Sur un an, la masse salariale nette de l’emploi à domicile reste en hausse (+ 1,6 % après + 2,9 %) malgré la diminution de 1,4 % du volume horaire. Par rapport au quatrième trimestre 2019, dernier point de référence avant la crise, la masse salariale de l’emploi à domicile progresse de 3,5 %, portée par la hausse de 5,8 % du taux de salaire horaire, le nombre d’heures déclarées baissant quant à lui de 2,2 %.

Sur le champ hors garde d’enfant, la masse salariale nette est stable (+ 0,1 % après - 0,7 %), tandis que le nombre d’heures diminue de 0,5 % (après - 2,4 %). Par rapport au dernier trimestre 2019, la masse salariale est en hausse de 4,8 %.

La masse salariale de la garde d’enfant à domicile reste en baisse sur le trimestre (- 2,1 % après - 1,7 %) et est inférieure de 5,8 % à son niveau d’avant-crise. 

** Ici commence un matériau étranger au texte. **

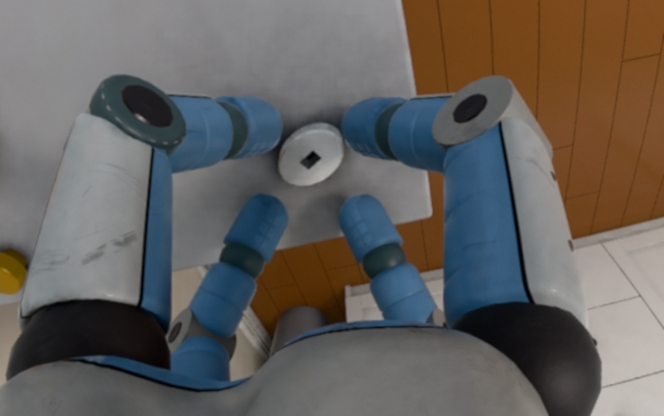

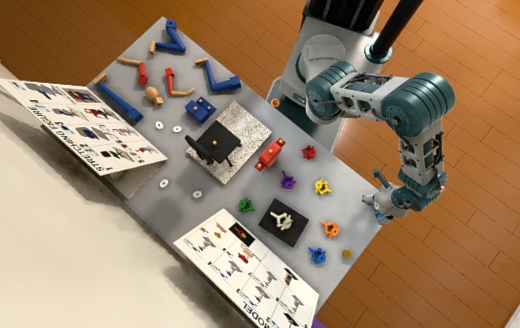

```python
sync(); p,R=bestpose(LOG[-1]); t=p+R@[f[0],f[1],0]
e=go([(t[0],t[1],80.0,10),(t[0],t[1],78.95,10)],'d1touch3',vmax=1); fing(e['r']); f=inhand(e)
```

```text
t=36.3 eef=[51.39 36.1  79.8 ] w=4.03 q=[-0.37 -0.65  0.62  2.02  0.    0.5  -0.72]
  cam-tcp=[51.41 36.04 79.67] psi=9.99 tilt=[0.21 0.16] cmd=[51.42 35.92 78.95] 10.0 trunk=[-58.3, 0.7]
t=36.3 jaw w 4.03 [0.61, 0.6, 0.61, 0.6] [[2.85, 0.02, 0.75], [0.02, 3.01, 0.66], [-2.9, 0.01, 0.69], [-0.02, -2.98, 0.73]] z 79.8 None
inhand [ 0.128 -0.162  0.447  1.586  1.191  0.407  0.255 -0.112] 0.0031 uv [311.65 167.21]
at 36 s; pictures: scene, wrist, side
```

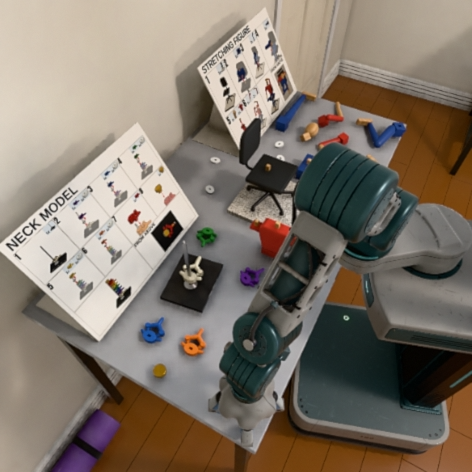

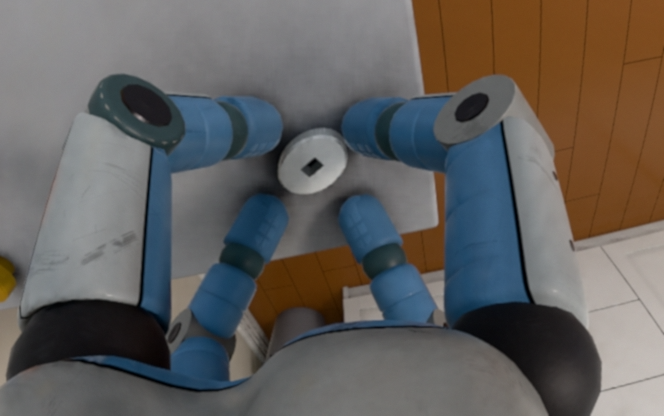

La masse salariale nette déclarée par les employeurs d’assistantes maternelles reste stable (- 0,1 % après + 0,1 % aux deux précédents trimestres). Elle affiche une légère hausse de 0,4 % sur un an et une diminution de même ampleur par rapport au quatrième trimestre 2019.

Au total, la masse salariale versée par les particuliers employeurs stagne (- 0,1 % après - 0,5 %) sur le trimestre, portant à 1,1 % la progression sur un an et à 1,7 % la hausse par rapport au dernier trimestre 2019.

L’évolution de la masse salariale ne reflète pas tout à fait celle de la rémunération effective des salariés des particuliers employeurs. En effet, ces salariés ont pu bénéficier du dispositif d’activité partielle pour les heures non effectuées déployé durant la crise (cf. encadré 1). Essentiellement utilisé au premier semestre 2020 et ayant pris fin au 31 octobre 2021, ce dispositif n’a désormais que peu d’impact sur l’évolution de la masse salariale des particuliers employeurs : l’intégration du montant des indemnités d’activité partielle ne modifie pas le glissement trimestriel de la masse salariale (corrigée de ces indemnités) et porte le glissement annuel à + 1,0 % (contre + 1,1 % hors ces indemnités).